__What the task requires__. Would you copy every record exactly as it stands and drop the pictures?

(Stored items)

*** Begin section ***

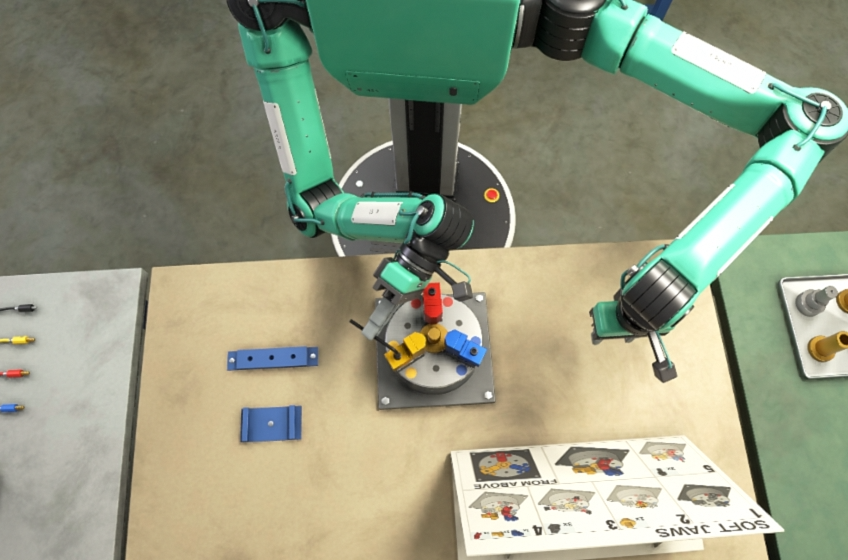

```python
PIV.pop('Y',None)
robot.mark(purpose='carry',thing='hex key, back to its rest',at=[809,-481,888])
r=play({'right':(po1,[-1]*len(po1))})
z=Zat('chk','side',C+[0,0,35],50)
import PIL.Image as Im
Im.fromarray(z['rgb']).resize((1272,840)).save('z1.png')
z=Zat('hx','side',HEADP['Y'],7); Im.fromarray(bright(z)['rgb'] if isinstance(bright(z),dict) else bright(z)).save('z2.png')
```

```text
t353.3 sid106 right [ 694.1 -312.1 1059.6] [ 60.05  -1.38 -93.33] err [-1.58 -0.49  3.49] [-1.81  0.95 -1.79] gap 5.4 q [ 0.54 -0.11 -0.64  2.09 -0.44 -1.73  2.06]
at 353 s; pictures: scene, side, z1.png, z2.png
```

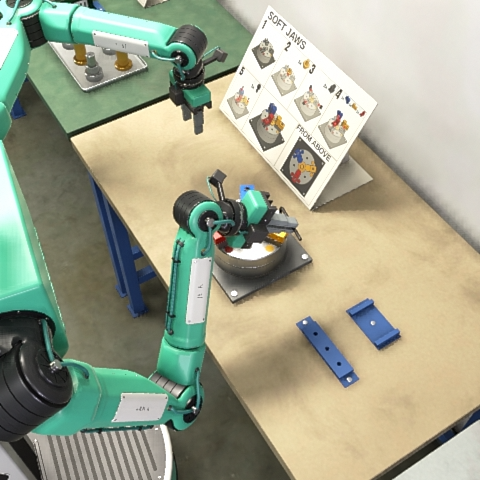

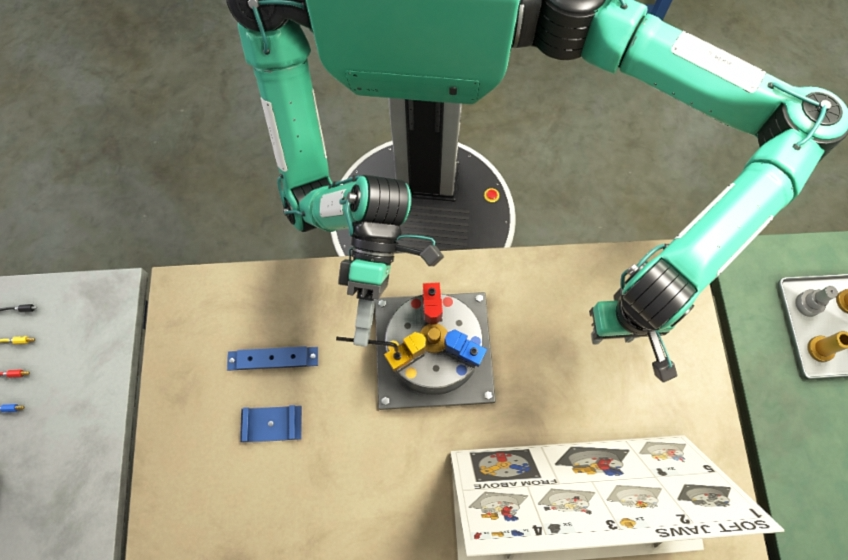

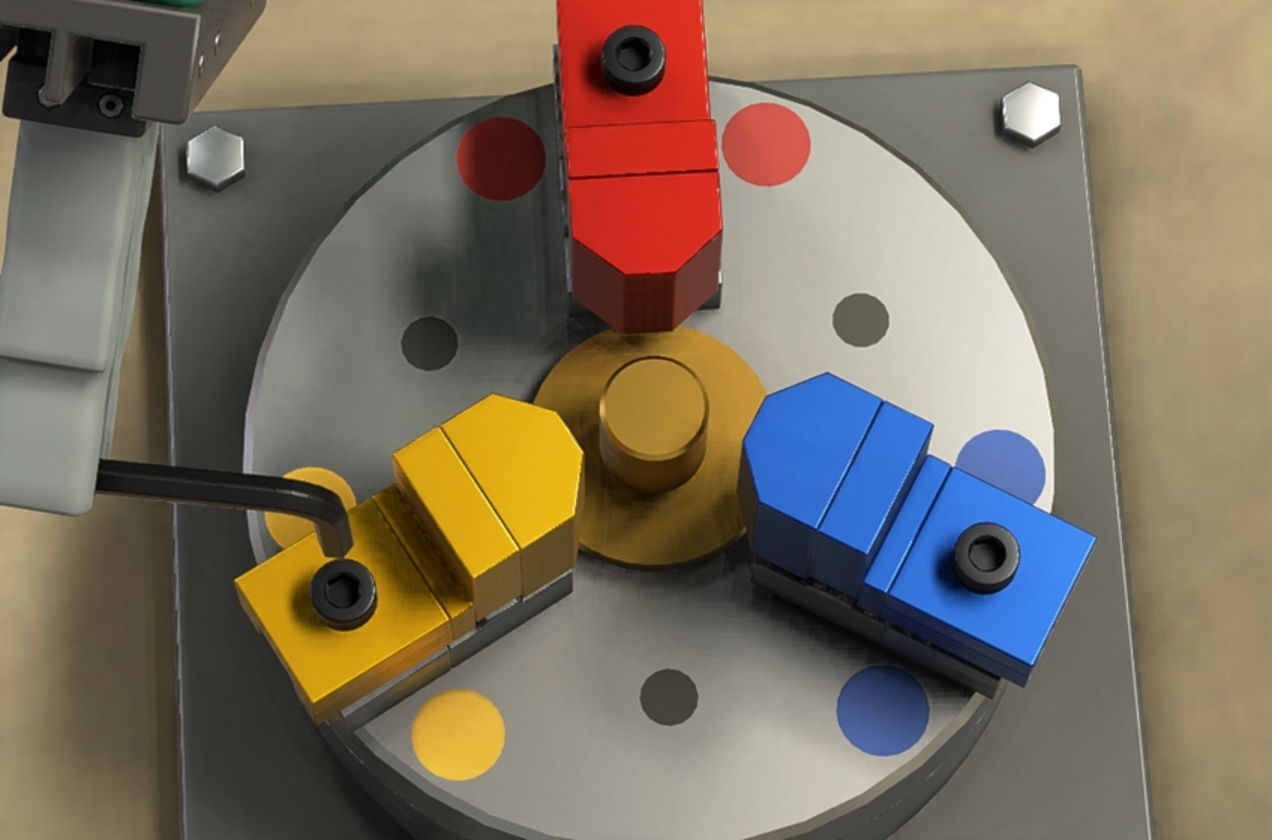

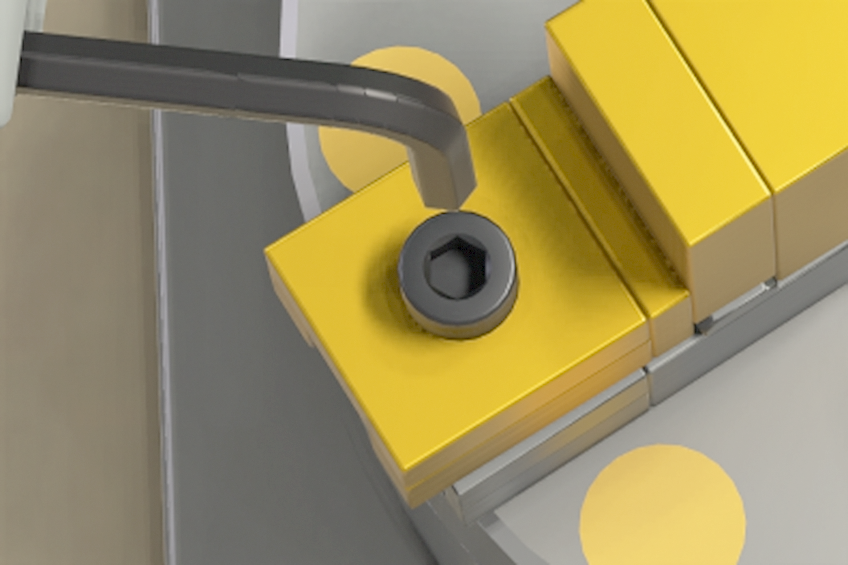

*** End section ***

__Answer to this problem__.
```python
PIV.pop('Y',None)
robot.mark(purpose='carry',thing='hex key, back to its rest',at=[809,-481,888])
r=play({'right':(po1,[-1]*len(po1))})
z=Zat('chk','side',C+[0,0,35],50)
import PIL.Image as Im
Im.fromarray(z['rgb']).resize((1272,840)).save('z1.png')
z=Zat('hx','side',HEADP['Y'],7); Im.fromarray(bright(z)['rgb'] if isinstance(bright(z),dict) else bright(z)).save('z2.png')
```

```text
t353.3 sid106 right [ 694.1 -312.1 1059.6] [ 60.05  -1.38 -93.33] err [-1.58 -0.49  3.49] [-1.81  0.95 -1.79] gap 5.4 q [ 0.54 -0.11 -0.64  2.09 -0.44 -1.73  2.06]
at 353 s; pictures: scene, side, z1.png, z2.png
```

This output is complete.